Fueron unas vacaciones atípicas. En primer lugar, por realizarlas conjuntamente con más personas (mis tíos de Burgos y sus dos hijos, más pequeños que nosotros; y una prima mayor, que, ésta sí, nos acompañaría muchos años en los viajes de verano), aunque sería la primera, y la última. En segundo lugar, porque era la primera vez que alcancé la conciencia de que yo era alguien individual, y mi familia –incluidos mis padres y hermano- estaba constituida por seres diferenciados de mí. En tercer lugar, porque, hábilmente instruido por mi prima mayor, incurrí en un vicio que mantuve un tiempo: robar; mi especialidad, en Laredo fueron las pelotas de tenis de una pista que se encontraba bajo la terraza de donde nos alojábamos, que yo divisaba cuando se extraviaban, y luego bajaba a recolectar tranquilamente; también, los tebeos de los kioscos, que yo devoraba a mayor velocidad de lo que mis padres y familiares podían permitirse comprarme (cayeron algunos “Súper Mortadelo” y otros ejemplares “especiales” y más caros).

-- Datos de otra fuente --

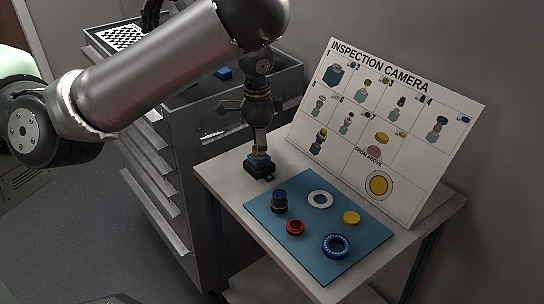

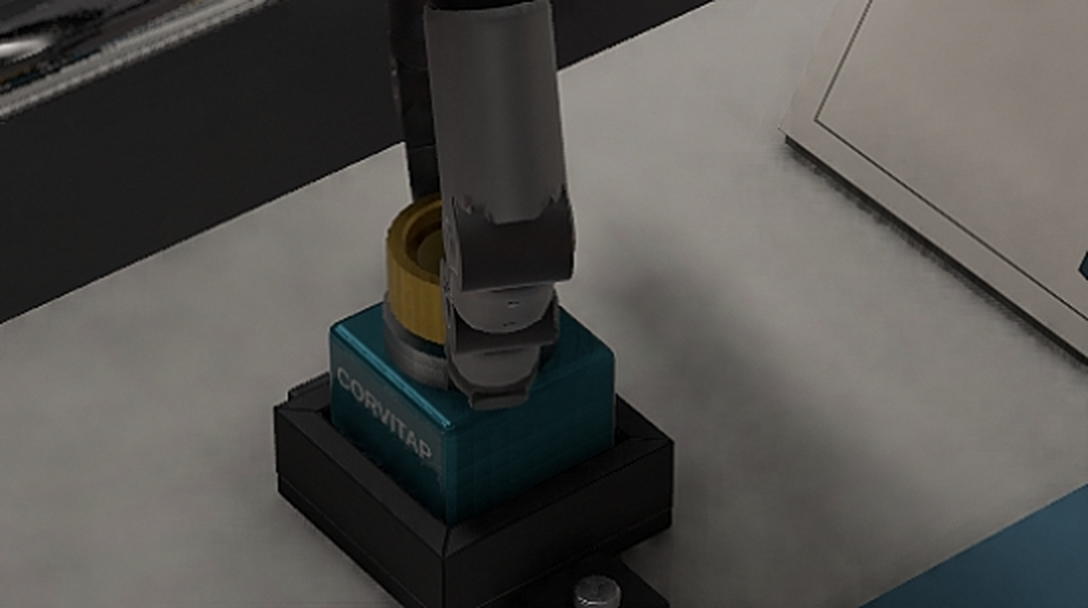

En cuarto lugar, porque comprendí que la buena voluntad no es suficiente para la convivencia apacible, y que los intereses de las familias suelen diferir, sobre todo si sus hijos manifiestan cierta incompatibilidad de caracteres. En quinto lugar, porque confirmé (tras varias sospechas anteriores) que mi familia carecía de la sensibilidad intelectual y artística que yo tenía, lo cual comprobé ante la cruda indiferencia que manifestaba todo el mundo por mis progresos pictóricos de una caja que me habían regalado (IniciArte, que incluía pinceles, una veintena de pocillos de pintura, y cuatro láminas divididas en espacios que había que rellenar con el color del número correspondiente). Pero, sobre todo, las vacaciones de Laredo pasaron a mi imaginario personal con todos los honores porque fue donde aprendí a nadar.

Ocurrió de la manera más tonta, como suele suceder. Nos encontrábamos en la fantástica playa de Laredo, donde cubre poco y el oleaje es muy manso (no en vano la llaman la “playa de los niños”). Yo estaba con otro niño que había conocido esos días. Este niño tenía algo que yo no, y que apetecía con creciente ansiedad: tenía gafas de bucear, tubo y aletas. Durante varios días le había rogado que me las dejara un poco para ver cómo se veía el fondo y los pececillos, que por allí abundaban, pese a la presencia humana. Se había negado siempre, alegando prohibiciones familiares. Pero aquel día cedió: “sólo un momento, ¿eh?, que mi madre me vigila”. Accedí encantado, pero sólo me puse las gafas y el tubo. Como no sabía nadar, me conformé con ponerme en situación horizontal en un lugar donde no cubría mucho. Al poco, me descubrí desplazándome por encima del agua y sin que mis pies tocaran la arena. Me levanté asustado y muy excitado. Volví a probar, con las gafas, y el fenómeno se repitió. ¡Yo flotaba! Y si movía las manos y los pies, avanzaba un poco. Le devolví las gafas y el tubo al chiquillo, y probé a hacerlo con los ojos cerrados y ¡nadé por primera vez! Mi miedo tradicional se desvaneció (de niño fui siempre muy tímido y miedoso), y el resto de las vacaciones ya sólo tuvo como recuerdo primordial los muchos ratos que pasé en el agua comprobando cómo el principio de Arquímedes se aplicaba con exactitud, aunque yo aún no lo conociera. Y aunque a nivel familiar, aquellas vacaciones en esencia fueron un desastre (mis tíos y primos se marcharon antes de acabar la quincena prevista), yo comencé una nueva era como niño-nadador-sin-más-miedo-al-agua-del-estrictamente-imprescindible.